Are you REALLY asking this question in 2023?
In 2023?
The world’s MOST FAMOUS factory-robot maker, Fanuc Corp., got its start as a Fujitsu Ltd. spinoff in 1972.
That’s how far you are behind the times.
The post-WW2 period was a fertile period for Japanese engineers. Inspired by U.S. technology and mass-production techniques, the founders of companies such as Honda Motor Co. and Sony Corp. were tinkering with their first products.
The turning point in the career of the late Seiuemon Inaba, the founder of FANUC, came in the early 1950s, when Massachusetts Institute of Technology engineers produced the ancestor of today’s computer-controlled industrial machine tools.
In a 1952 article in Scientific American, MIT’s William Pease published what he called “the first account of a milling machine that converts information on punched tape into the contours of a finished part.”
In essence, a rudimentary computer program was telling the machine how to carve up a piece of metal.
The MIT Servomechanisms Laboratory was established at MIT in 1940 under the direction of Gordon S. Brown, then assistant professor of electrical engineering.
The laboratory grew out of the Department of Electrical Engineering’s increasing attention in the fall of 1939 to servomechanisms, specifically fire control (gun-positioning instruments) in response to a request from the U.S. Navy for a special course for naval fire control officers assigned to MIT.
A significant postwar project that began in 1949 and continued and evolved through the 1950s was the work that led to numerical control of machine tools.
Under a contract with the Parsons Company of Michigan, William M. Pease and James O. McDonough designed an experimental numerically-controlled milling machine which received directions through data on punched paper tape.
The first working model of a continuous-path numerically-controlled milling machine was demonstrated in 1952.
The introduction of automated controls revolutionized the machine tool industry.
Far away in Japan, Mr. Inaba realized the concept could be revolutionary.
He later said those early MIT publications were his bible.
In 1956, Fujitsu put him in charge of a small team devoted to the emerging science of programmable machine tools. Thanks in part to government support, it survived nine years without making a profit.
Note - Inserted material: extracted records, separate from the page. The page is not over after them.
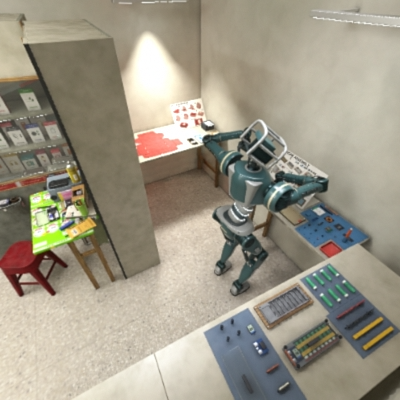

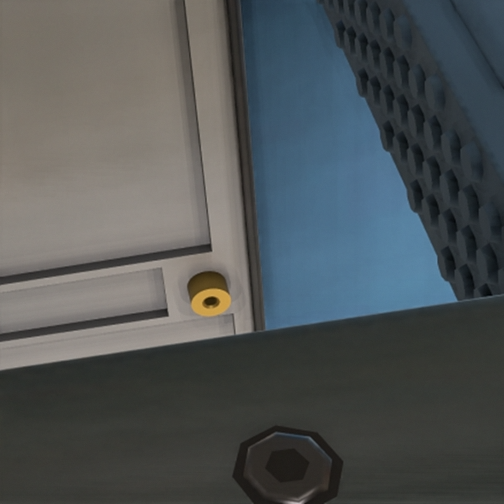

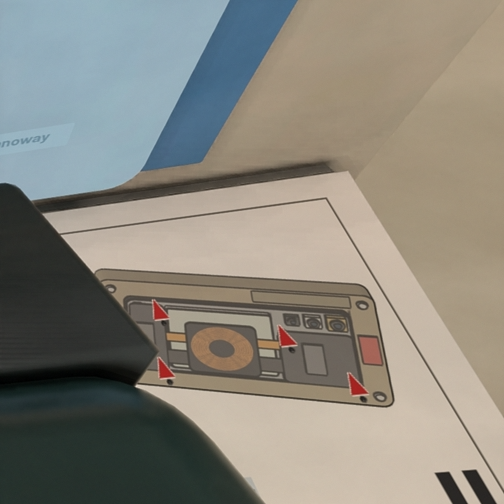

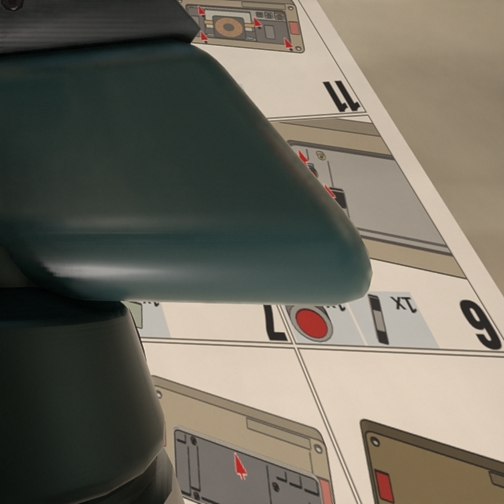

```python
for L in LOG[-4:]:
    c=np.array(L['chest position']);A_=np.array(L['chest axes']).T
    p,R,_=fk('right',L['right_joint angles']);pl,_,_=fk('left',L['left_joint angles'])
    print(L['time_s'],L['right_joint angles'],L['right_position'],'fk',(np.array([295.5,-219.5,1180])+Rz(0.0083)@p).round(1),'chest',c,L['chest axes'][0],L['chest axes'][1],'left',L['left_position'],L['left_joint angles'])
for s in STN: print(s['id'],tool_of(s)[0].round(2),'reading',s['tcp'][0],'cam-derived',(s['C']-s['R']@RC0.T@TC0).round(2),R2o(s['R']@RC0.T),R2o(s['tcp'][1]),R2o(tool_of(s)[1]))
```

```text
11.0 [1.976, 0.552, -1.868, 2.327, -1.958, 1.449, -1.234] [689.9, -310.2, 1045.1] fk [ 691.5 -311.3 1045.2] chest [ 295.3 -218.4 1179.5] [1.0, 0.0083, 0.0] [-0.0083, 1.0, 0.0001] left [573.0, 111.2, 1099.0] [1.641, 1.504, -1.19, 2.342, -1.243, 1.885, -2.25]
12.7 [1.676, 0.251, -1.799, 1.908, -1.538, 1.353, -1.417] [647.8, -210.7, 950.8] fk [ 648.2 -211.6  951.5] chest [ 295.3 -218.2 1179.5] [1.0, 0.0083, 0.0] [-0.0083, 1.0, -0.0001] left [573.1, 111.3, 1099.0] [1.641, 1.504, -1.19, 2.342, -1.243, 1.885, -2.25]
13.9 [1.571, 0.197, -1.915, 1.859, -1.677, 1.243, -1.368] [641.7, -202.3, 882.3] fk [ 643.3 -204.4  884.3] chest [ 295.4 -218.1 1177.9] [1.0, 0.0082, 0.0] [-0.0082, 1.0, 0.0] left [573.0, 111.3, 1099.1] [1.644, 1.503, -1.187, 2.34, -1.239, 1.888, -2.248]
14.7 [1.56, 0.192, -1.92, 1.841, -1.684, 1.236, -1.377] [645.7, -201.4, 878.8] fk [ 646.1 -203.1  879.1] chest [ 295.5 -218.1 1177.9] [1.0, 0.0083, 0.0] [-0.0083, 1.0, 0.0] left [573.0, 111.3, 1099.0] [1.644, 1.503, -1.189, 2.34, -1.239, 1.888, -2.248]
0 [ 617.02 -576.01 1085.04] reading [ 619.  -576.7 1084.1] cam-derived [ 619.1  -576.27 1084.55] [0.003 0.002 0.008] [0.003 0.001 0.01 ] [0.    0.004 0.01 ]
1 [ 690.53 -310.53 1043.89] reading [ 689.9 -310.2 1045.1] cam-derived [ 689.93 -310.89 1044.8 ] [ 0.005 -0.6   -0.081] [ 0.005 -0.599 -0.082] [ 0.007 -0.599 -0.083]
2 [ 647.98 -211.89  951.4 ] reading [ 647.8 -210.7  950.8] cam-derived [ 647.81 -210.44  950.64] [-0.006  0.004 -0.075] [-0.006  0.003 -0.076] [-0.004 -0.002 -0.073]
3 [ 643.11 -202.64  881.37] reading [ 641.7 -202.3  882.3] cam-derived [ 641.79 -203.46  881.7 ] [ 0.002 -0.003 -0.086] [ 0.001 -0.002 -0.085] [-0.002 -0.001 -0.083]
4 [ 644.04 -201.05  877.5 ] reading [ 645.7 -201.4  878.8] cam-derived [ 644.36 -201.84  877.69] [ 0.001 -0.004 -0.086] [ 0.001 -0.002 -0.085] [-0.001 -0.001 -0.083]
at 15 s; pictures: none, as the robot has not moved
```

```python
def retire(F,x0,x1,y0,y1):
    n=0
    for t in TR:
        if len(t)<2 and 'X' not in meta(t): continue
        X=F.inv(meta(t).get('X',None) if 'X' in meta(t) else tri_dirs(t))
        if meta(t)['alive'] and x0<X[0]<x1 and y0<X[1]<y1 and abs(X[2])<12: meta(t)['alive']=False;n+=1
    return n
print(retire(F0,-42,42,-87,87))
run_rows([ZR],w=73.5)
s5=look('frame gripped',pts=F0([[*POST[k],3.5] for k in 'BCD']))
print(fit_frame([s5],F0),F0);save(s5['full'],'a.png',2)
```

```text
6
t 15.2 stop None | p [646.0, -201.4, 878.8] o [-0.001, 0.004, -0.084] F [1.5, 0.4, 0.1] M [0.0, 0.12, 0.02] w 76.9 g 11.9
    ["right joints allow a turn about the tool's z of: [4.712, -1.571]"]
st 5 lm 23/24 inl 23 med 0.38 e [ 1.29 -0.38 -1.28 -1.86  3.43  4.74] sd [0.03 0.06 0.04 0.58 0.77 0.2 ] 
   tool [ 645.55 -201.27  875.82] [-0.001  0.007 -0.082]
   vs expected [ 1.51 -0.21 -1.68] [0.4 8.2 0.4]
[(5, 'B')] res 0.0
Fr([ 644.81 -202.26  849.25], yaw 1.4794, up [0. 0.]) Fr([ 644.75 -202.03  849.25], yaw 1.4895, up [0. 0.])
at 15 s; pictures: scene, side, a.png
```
“During that period, you could say our company’s existence had no value,” Mr. Inaba recalled in a 1981 interview with Diamond magazine. But when the market suddenly took off, he said, “it was as if the goddess of fate was smiling at us. Even now, I believe we gained her sympathy with our indomitable spirit.”
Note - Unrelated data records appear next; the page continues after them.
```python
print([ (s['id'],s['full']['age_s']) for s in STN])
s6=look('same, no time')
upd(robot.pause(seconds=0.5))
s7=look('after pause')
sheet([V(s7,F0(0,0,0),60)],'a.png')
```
The unit earned its independence from Fujitsu in 1972 and Mr. Inaba, the de facto founder, became its president three years later.
The name Fanuc stood for Fuji Automatic Numerical Control.
One of his innovations was to mass produce industrial robots with his own robots—not only an efficient production technique but also an effective sales tool with customers who wanted to see the machines in action.
In 1984, he moved the company from a Tokyo suburb to a plot of hundreds of acres at the base of Mount Fuji. The mountainside location became part of Fanuc’s mystique, as did its symbol color yellow, a feature of its robots, buildings and uniforms.
Whether it was a block of cheese or an Audi sedan, Fanuc found a way to integrate its yellow machines into a production line.
As a result of Mr. Inaba’s efforts, “Japan became one of the leading nations for robotics,” with a 2019 market share of 47%, said Susanne Bieller, general secretary of the International Federation of Robotics.